The movie was written, directed and produced by Anna Rose Holmer, who has done those duties on various shorts, music videos and documentary projects. But this is her first feature length film and it looks magnetic. In its Sundance Film Festival review, Variety said that Holmer, “crafts a meticulous mood of psychological isolation and beguiling mystery through her metaphorical tale, which exhibits less interest in traditional dramatic conventions than in situating viewers in its protagonist’s particular headspace.”

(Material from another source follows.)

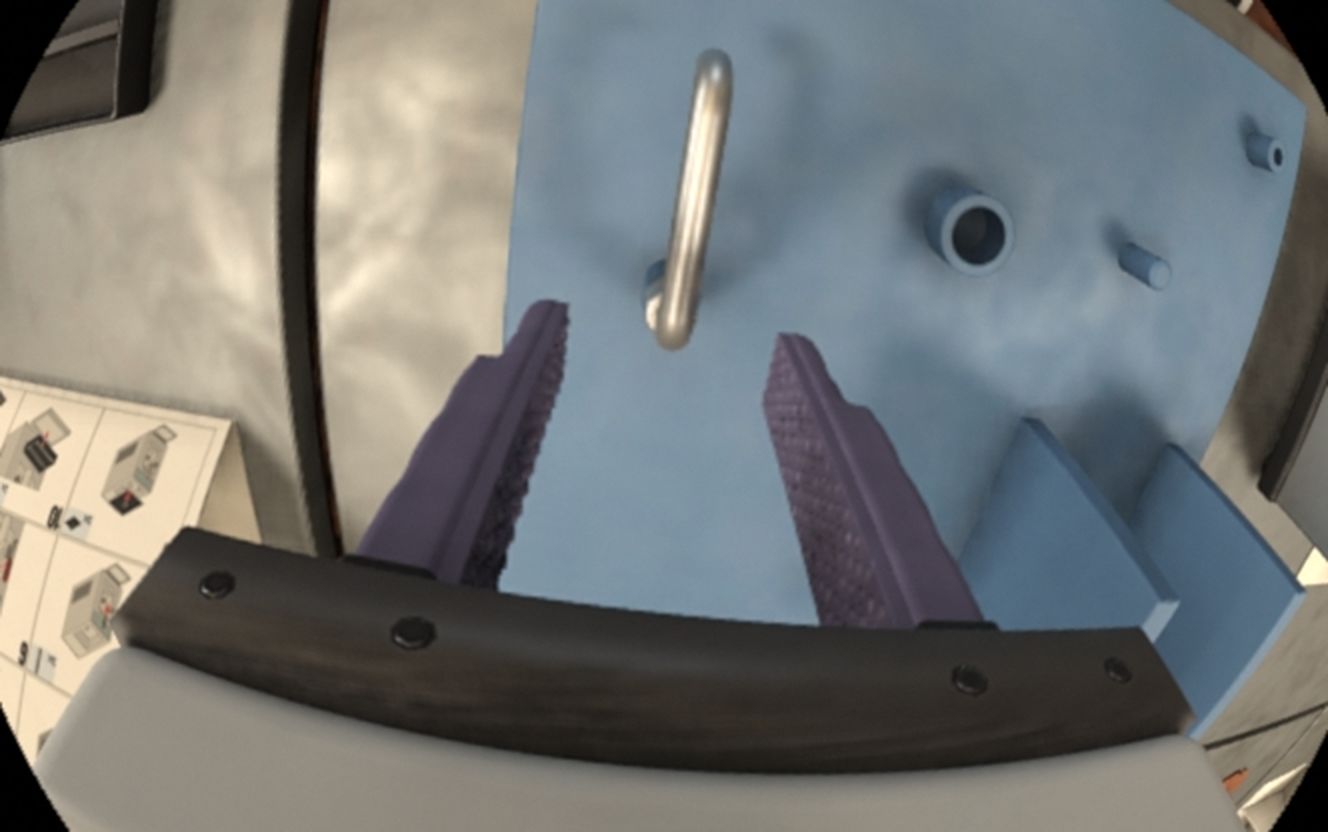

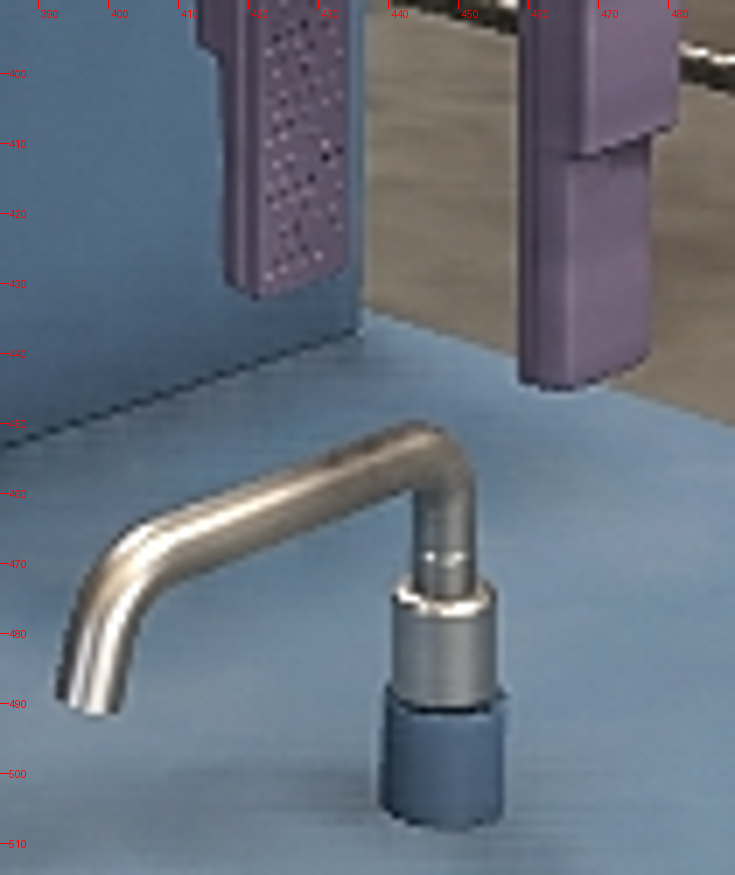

And twitchfilm puts the work in a greater pop culture context by saying, “The last two years have given us wild and canonical moments of unfettered young women overtaken by the magic of youth intersecting into adulthood: Rihanna's "Diamonds" sung in blue light in Girlhood, the acid scene in Diary of a Teenage Girl, and now Toni's Rocky-moment on a bridge in The Fits. Each give us new and vital moments of girlhood on the cusp of young womanhood that is as frightening as it is poetic.”
Give us all the teen angst and yearning for a sense of emotional place. Give it to us all day.